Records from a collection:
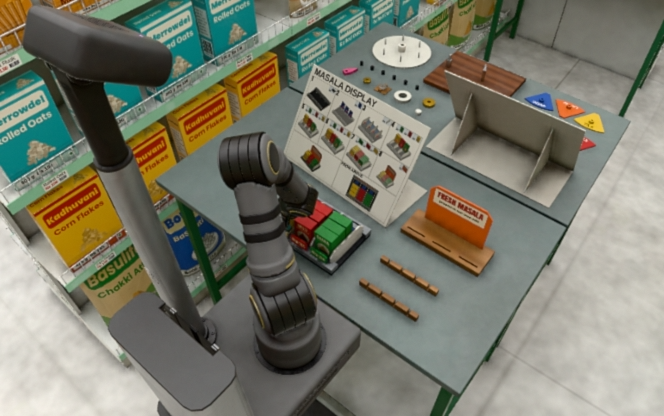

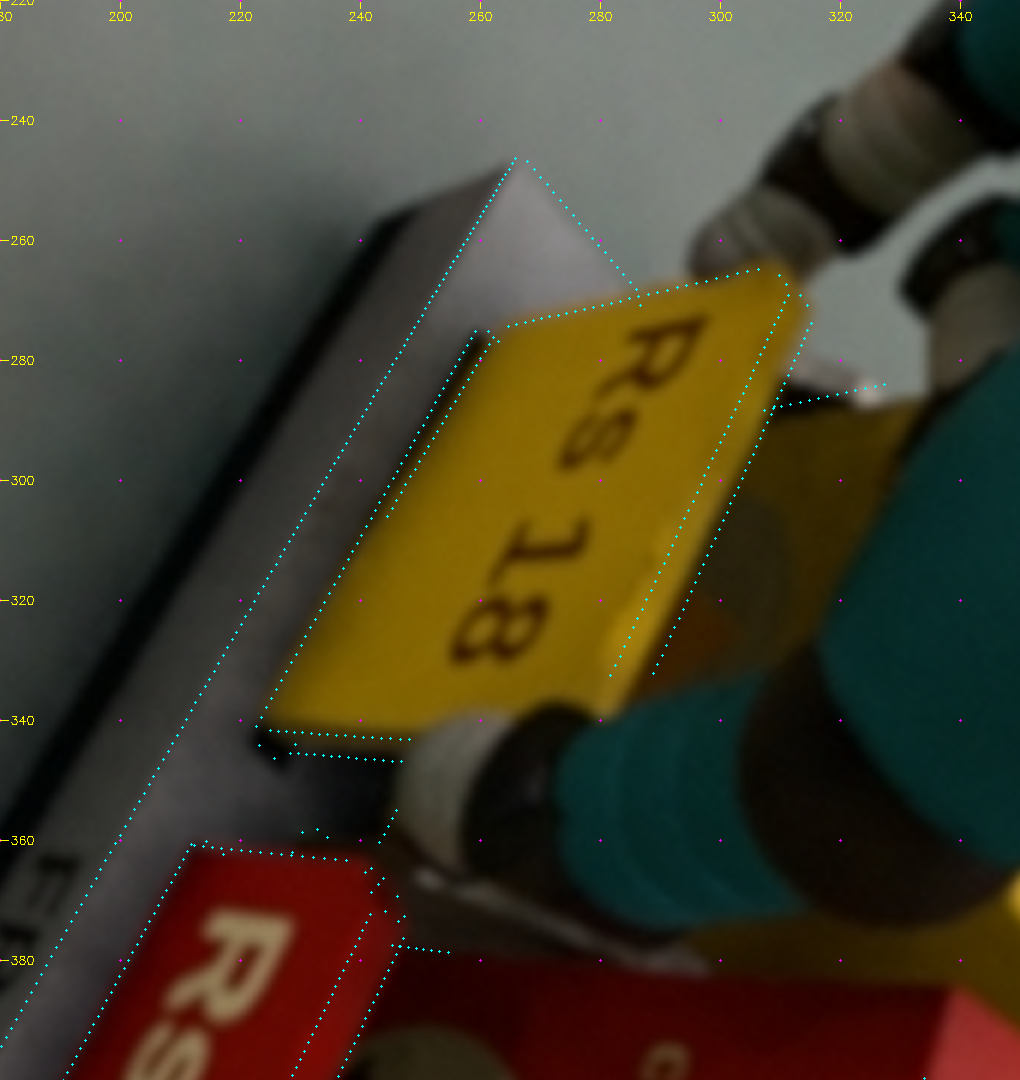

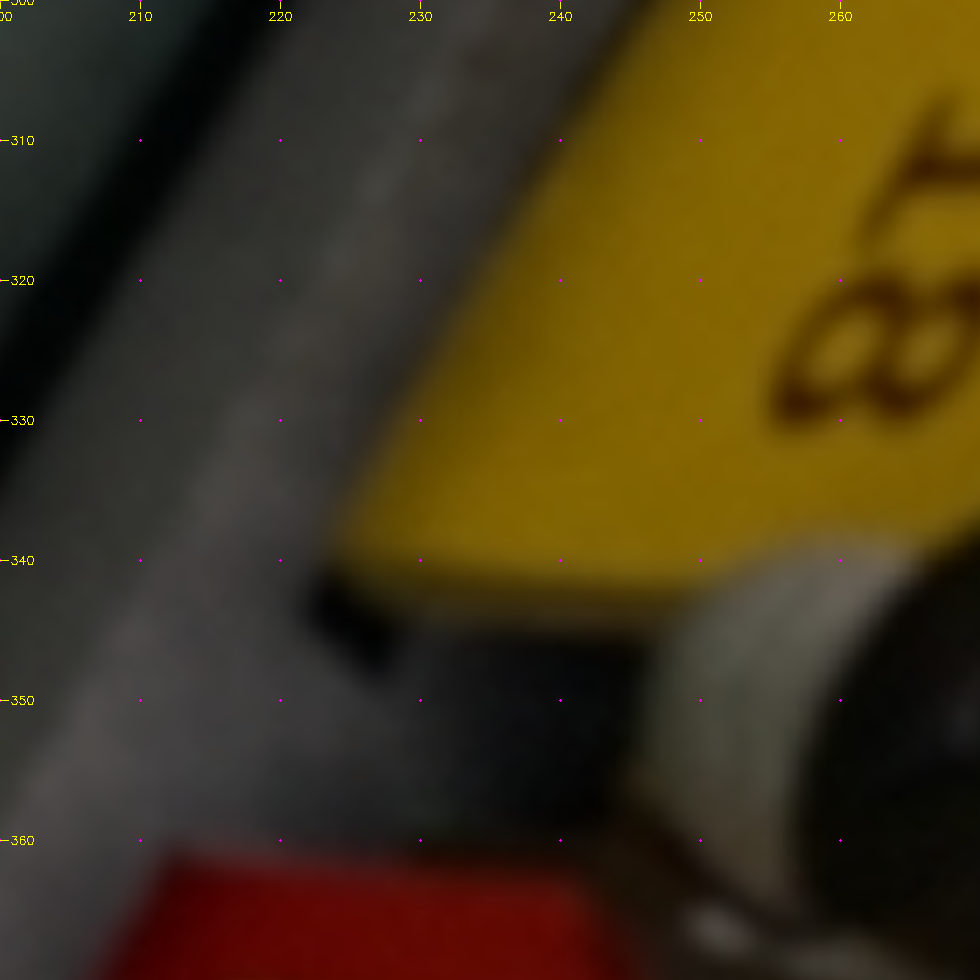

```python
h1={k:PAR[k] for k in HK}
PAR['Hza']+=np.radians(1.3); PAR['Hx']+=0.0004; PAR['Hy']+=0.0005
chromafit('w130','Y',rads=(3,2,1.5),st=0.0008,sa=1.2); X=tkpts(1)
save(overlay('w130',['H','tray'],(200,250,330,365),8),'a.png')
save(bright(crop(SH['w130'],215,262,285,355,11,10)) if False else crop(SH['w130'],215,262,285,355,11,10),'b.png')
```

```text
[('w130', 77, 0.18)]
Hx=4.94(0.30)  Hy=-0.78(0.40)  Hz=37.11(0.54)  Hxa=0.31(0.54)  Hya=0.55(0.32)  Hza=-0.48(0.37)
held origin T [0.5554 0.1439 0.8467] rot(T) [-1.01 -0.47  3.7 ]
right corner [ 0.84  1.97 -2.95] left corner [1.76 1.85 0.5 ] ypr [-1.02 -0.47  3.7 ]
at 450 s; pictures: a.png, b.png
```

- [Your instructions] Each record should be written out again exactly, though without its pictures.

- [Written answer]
```python
h1={k:PAR[k] for k in HK}
PAR['Hza']+=np.radians(1.3); PAR['Hx']+=0.0004; PAR['Hy']+=0.0005
chromafit('w130','Y',rads=(3,2,1.5),st=0.0008,sa=1.2); X=tkpts(1)
save(overlay('w130',['H','tray'],(200,250,330,365),8),'a.png')
save(bright(crop(SH['w130'],215,262,285,355,11,10)) if False else crop(SH['w130'],215,262,285,355,11,10),'b.png')
```

```text
[('w130', 77, 0.18)]
Hx=4.94(0.30)  Hy=-0.78(0.40)  Hz=37.11(0.54)  Hxa=0.31(0.54)  Hya=0.55(0.32)  Hza=-0.48(0.37)
held origin T [0.5554 0.1439 0.8467] rot(T) [-1.01 -0.47  3.7 ]
right corner [ 0.84  1.97 -2.95] left corner [1.76 1.85 0.5 ] ypr [-1.02 -0.47  3.7 ]
at 450 s; pictures: a.png, b.png
```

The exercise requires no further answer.